In retrospect, it makes complete sense that William Bell is still alive in this timeline. Without Peter around, Jones must have crossed over to the other universe and made contact with Bell as he planned to in the first season. But somehow, instead of killing Bell, Jones ended up as his acolyte in this mad scheme to recreate the universe in their image. Likewise, the events of the second season finale must not have played out as we remember them, otherwise Bell would still be dead.
The downside of seeing the future in “Letters of Transit” is that we know that Astrid survived; which robbed the cliffhanger in this episode of its punch. If Astrid died now, it would rewrite the story the writers set up just two weeks ago. Also, this was the first season that seemed to put any effort into fleshing Astrid out through her relationship with her alternate self and her father. We’ve finally gotten to know Astrid and it would be a shame to lose her when there’s at least one last season’s worth of stories on the show.

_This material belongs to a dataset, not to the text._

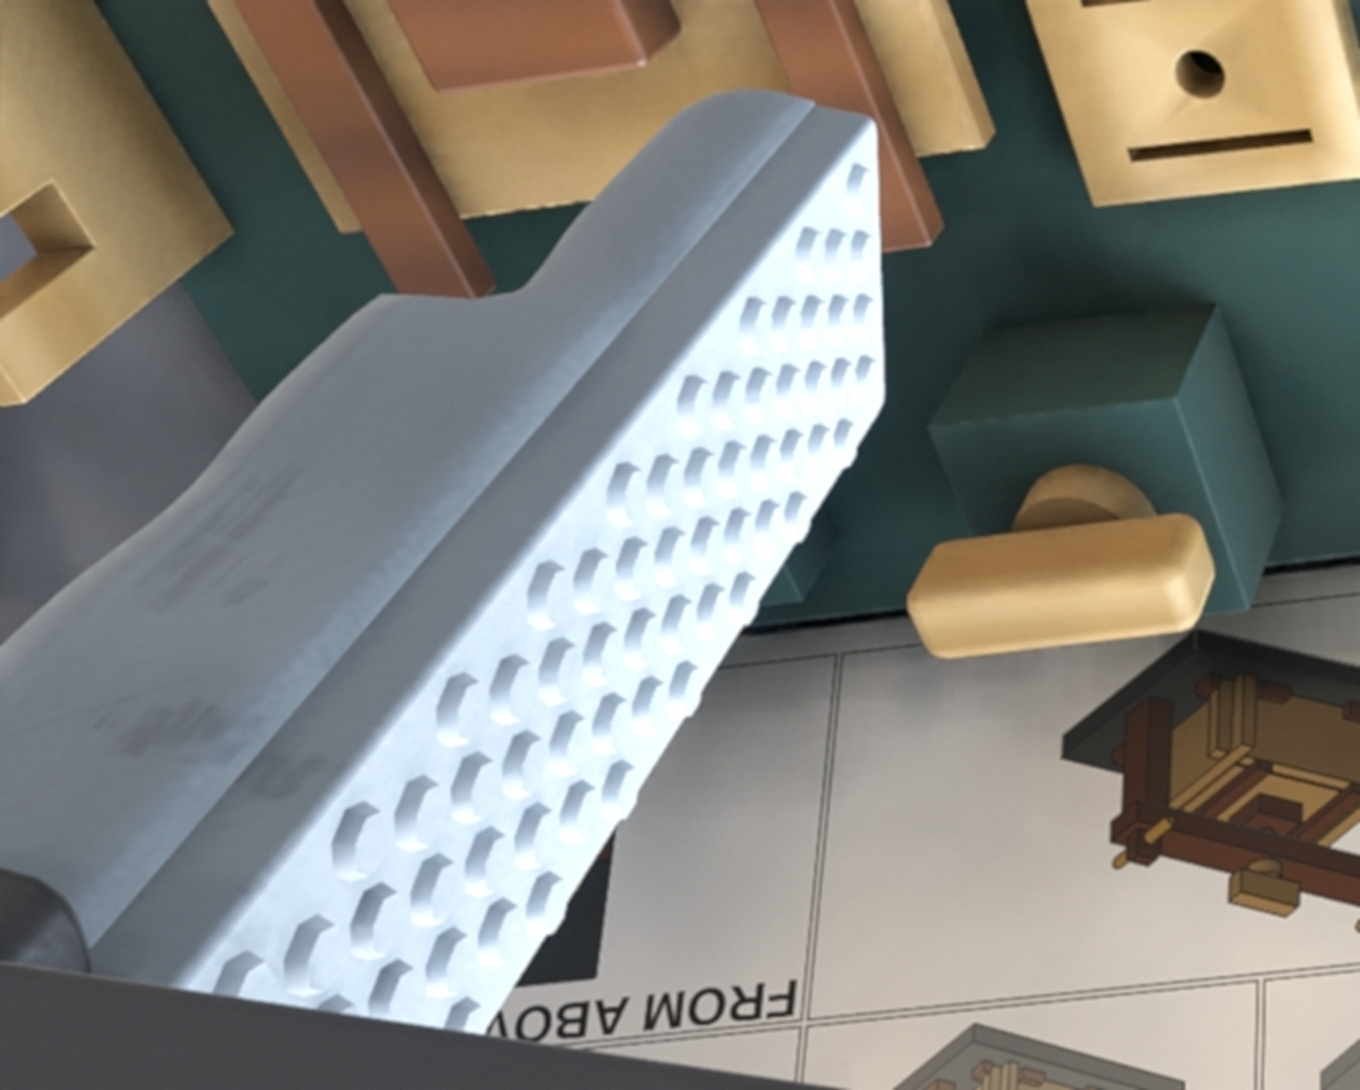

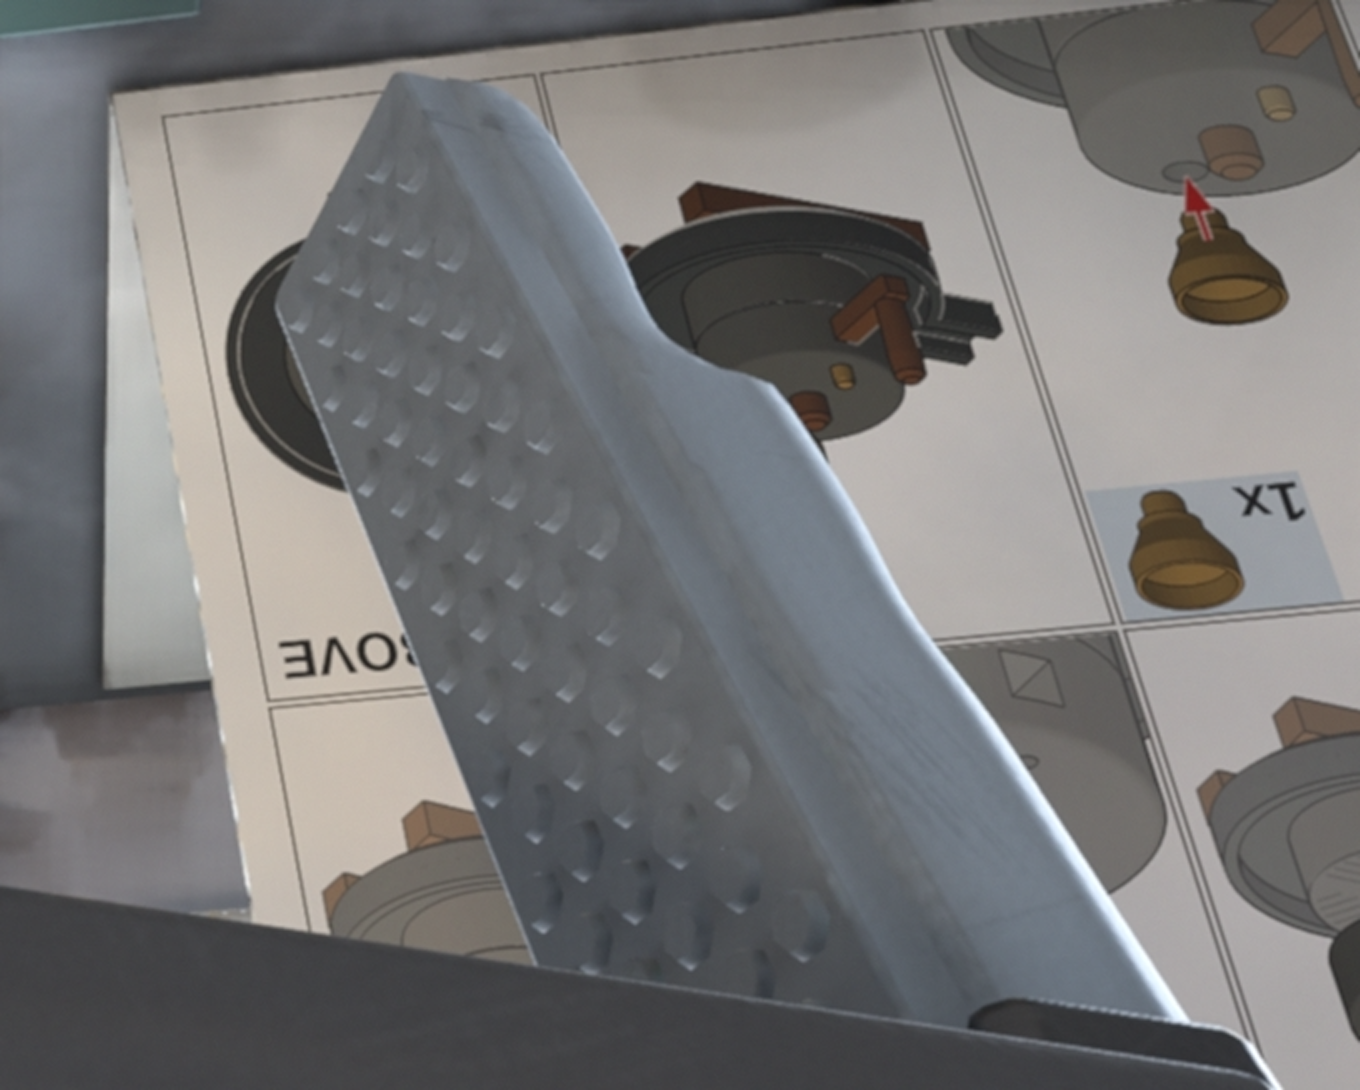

On the other hand, “Letters of Transit” also suggested that Bell played a hand in Olivia’s demise or that he did something equally terrible to her that future Walter considered unforgivable. That might be the leeway that the show uses to get out of Olivia actually dying as predicted by September the Observer. And even if Olivia does die in the next episode, there’s no way that death will stick in the final season. “Fringe” is ultimately the story of Olivia, Peter and Walter. Removing any of those three for good is out of the question at this point.
Jared Harris has been terrific as David Robert Jones this season, but his demise in this episode felt a little anti-climactic after his status as the proverbial “big bad” of “Fringe.” There’s nothing wrong with Jones giving way to Bell as the new main villain. But Jones could have definitely used a better send off. On the plus side, Jones’ demise seemed to echo his first death from season one in which he was cut in half by the shutdown of a portal to the other universe.

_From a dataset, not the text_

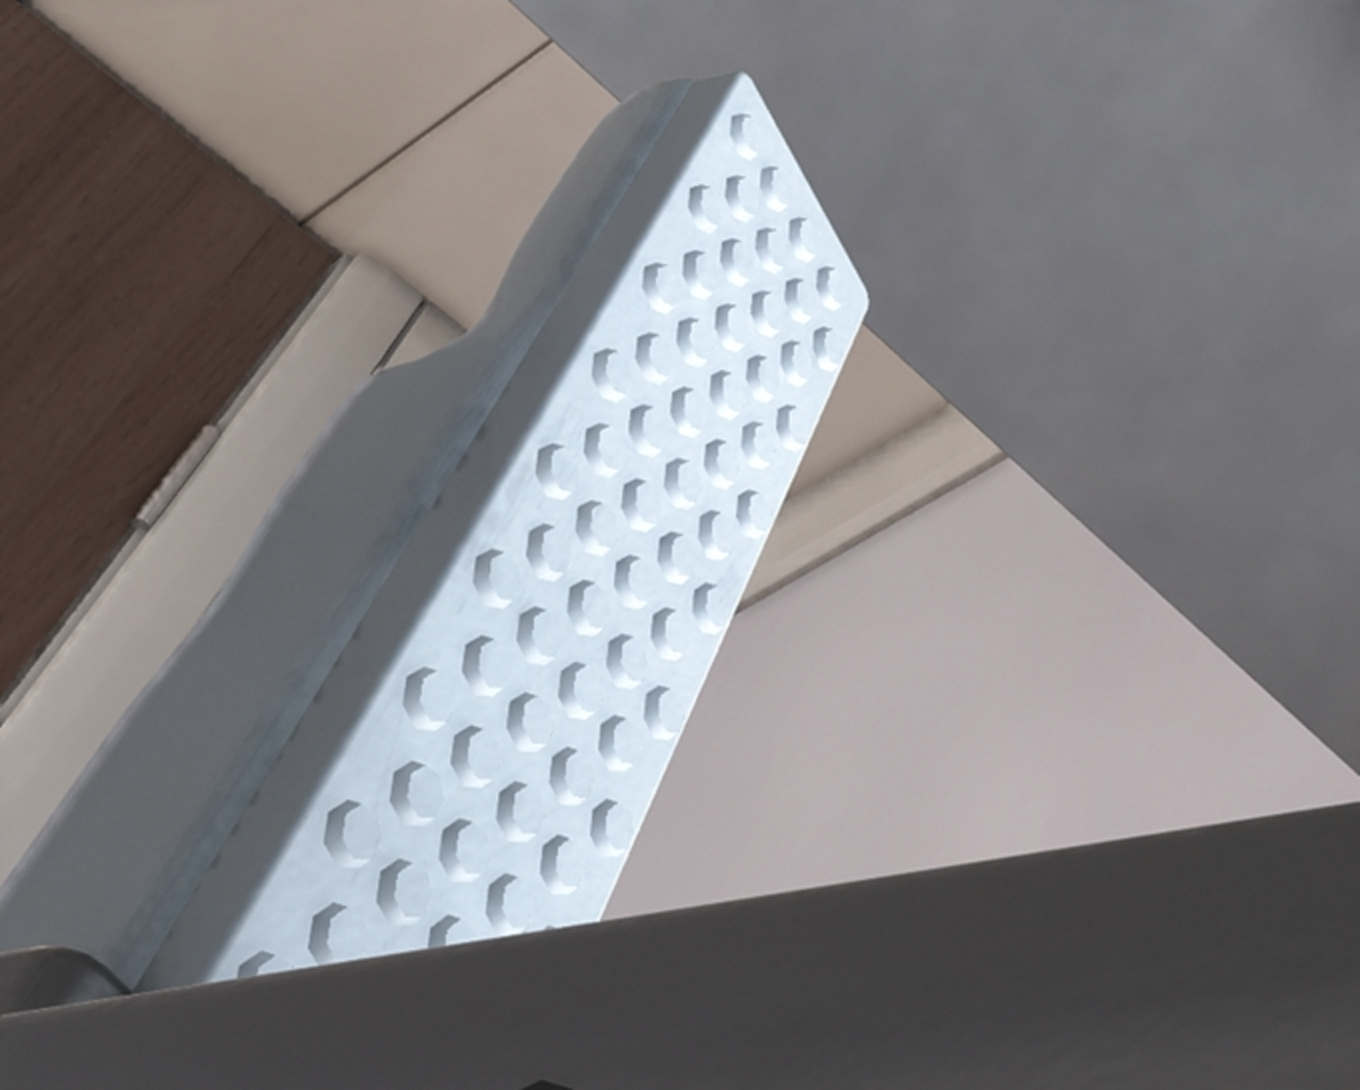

The Peter and Olivia scenes in this episode got to explore territory rarely seen in shows like this. Peter and Olivia are in a committed relationship and it makes sense that they’re looking ahead and considering their lives years from now… and all that it may entail. Again, we know that they will have a daughter in the future… or a future. That’s the biggest clue that Olivia will survive next week’s finale despite the previously mentioned prediction of her death.

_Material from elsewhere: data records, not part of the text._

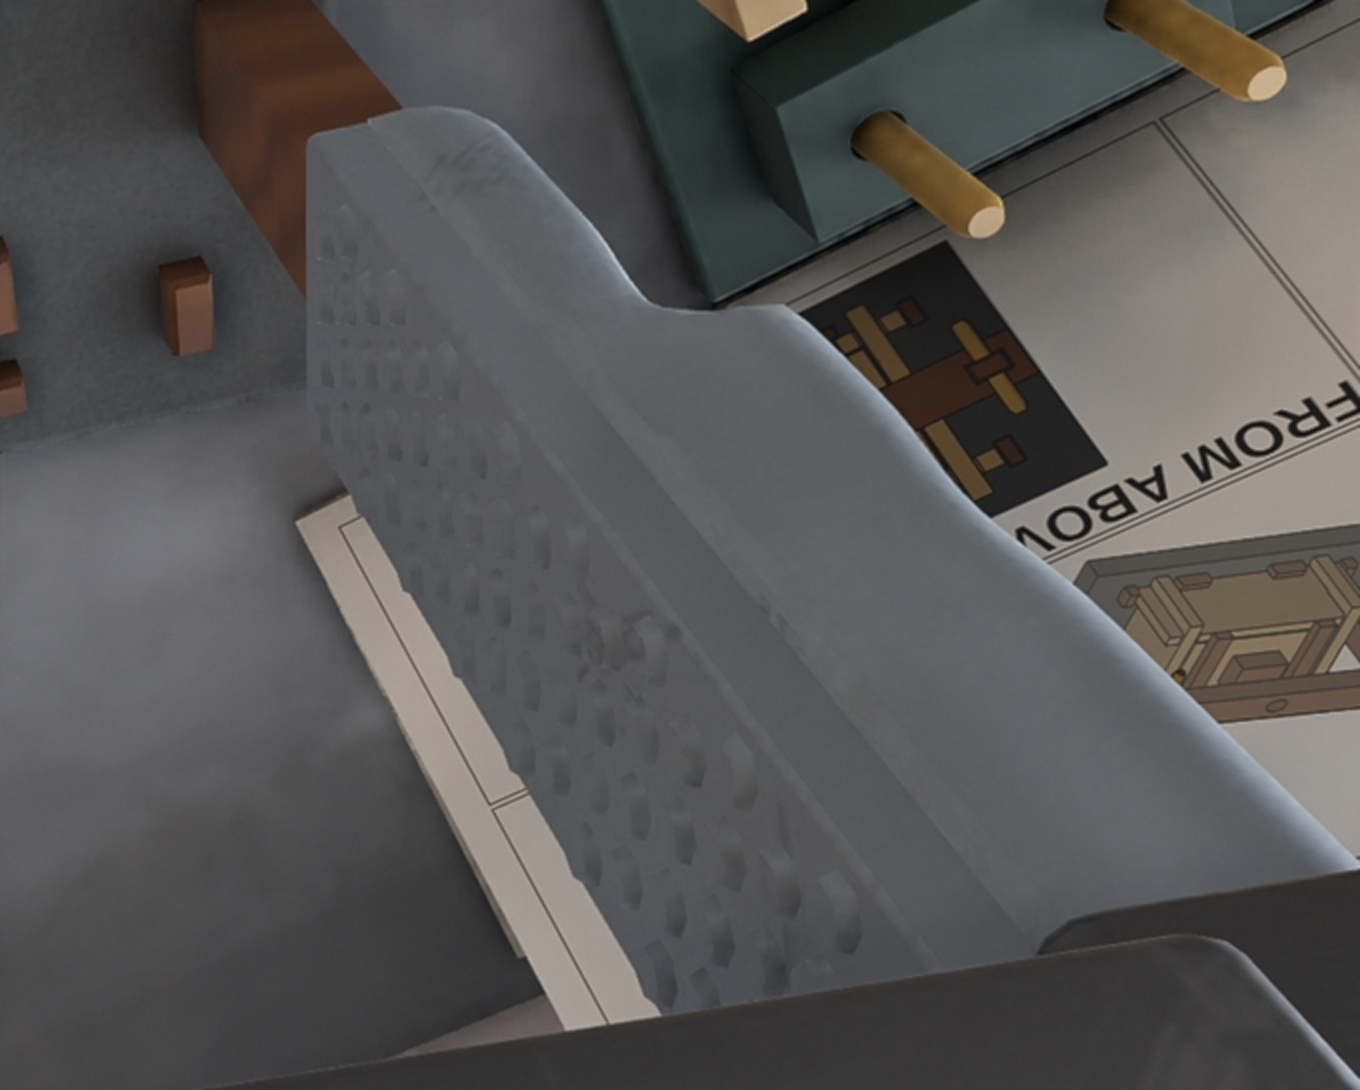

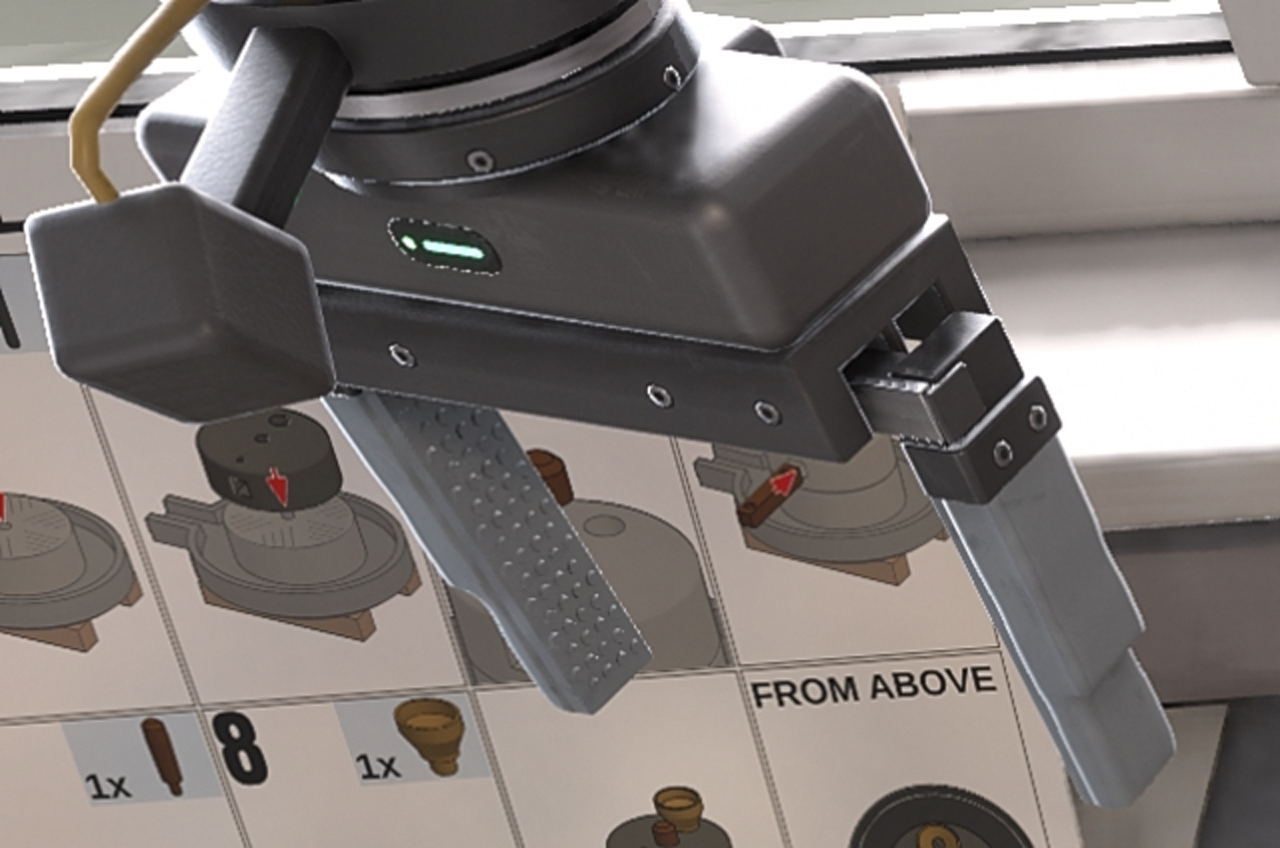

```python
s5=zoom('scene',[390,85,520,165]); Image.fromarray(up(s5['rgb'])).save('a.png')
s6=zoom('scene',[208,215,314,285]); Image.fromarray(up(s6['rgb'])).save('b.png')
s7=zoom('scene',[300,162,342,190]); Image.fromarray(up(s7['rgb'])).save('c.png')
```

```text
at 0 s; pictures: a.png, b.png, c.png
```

There were also some very clever displays of Olivia’s telekinetic powers in this episode, particularly when she took over control of Peter’s body in the fight against Jones. But it was also a great moment when Olivia saved Jessica’s life in Walter’s lab; which subtly suggested that the excess heat went to Olivia herself. In both instances, Olivia’s abilities were suggested through the performances as opposed to special effects.
For a season finale, “Brave New World, Part 1” is off to a great start. Even with the final season looming, there’s still a lot of mileage left in “Fringe.”